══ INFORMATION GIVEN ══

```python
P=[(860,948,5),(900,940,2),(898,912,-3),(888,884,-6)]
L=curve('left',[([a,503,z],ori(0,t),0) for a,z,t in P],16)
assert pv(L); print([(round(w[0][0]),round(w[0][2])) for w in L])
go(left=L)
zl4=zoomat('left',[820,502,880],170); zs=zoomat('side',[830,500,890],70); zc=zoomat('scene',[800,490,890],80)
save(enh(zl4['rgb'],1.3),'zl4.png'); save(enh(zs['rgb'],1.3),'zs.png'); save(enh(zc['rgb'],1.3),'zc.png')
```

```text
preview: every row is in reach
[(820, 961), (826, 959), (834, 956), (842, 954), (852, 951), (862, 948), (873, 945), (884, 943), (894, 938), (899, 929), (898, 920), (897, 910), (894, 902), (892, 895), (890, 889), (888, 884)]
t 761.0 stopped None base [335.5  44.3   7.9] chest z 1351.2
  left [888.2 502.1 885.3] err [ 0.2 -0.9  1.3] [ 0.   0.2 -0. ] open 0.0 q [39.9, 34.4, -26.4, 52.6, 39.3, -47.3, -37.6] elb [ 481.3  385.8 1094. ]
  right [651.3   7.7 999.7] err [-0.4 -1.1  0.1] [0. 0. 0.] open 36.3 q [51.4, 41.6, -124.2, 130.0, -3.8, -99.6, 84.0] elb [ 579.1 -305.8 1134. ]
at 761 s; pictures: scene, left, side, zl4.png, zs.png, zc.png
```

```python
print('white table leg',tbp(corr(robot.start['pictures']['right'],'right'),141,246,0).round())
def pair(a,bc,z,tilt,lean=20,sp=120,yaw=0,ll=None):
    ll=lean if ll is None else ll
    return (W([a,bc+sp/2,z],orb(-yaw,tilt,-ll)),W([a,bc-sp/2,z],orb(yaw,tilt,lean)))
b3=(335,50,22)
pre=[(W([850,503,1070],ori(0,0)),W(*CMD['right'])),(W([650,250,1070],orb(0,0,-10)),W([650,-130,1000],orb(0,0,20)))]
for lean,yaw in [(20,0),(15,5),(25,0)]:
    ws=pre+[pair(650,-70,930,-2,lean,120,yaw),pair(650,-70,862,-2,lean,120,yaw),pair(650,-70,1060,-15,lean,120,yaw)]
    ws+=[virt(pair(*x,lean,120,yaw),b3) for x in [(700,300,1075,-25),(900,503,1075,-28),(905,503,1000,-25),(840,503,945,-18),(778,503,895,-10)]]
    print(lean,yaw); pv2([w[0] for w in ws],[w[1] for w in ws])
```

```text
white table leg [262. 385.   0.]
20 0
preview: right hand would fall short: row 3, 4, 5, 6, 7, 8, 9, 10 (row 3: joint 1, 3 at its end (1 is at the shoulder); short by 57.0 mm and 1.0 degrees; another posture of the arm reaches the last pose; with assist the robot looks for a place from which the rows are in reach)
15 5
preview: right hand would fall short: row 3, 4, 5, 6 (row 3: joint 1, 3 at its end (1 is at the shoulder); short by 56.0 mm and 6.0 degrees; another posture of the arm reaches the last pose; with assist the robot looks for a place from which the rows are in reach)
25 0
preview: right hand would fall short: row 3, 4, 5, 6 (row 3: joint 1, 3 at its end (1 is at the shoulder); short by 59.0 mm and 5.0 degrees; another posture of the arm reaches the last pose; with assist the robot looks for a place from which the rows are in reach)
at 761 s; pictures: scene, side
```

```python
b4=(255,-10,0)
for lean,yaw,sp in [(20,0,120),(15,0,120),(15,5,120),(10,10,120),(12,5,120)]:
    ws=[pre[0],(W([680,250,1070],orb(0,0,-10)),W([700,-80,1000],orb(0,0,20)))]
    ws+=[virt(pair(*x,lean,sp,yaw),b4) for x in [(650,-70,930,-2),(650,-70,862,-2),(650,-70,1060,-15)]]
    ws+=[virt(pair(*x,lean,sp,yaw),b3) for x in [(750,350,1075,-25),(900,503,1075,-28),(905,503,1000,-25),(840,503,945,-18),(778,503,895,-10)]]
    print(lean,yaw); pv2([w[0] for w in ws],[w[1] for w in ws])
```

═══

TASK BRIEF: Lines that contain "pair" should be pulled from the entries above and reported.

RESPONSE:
def pair(a,bc,z,tilt,lean=20,sp=120,yaw=0,ll=None):
    ws=pre+[pair(650,-70,930,-2,lean,120,yaw),pair(650,-70,862,-2,lean,120,yaw),pair(650,-70,1060,-15,lean,120,yaw)]
    ws+=[virt(pair(*x,lean,120,yaw),b3) for x in [(700,300,1075,-25),(900,503,1075,-28),(905,503,1000,-25),(840,503,945,-18),(778,503,895,-10)]]
    ws+=[virt(pair(*x,lean,sp,yaw),b4) for x in [(650,-70,930,-2),(650,-70,862,-2),(650,-70,1060,-15)]]
    ws+=[virt(pair(*x,lean,sp,yaw),b3) for x in [(750,350,1075,-25),(900,503,1075,-28),(905,503,1000,-25),(840,503,945,-18),(778,503,895,-10)]]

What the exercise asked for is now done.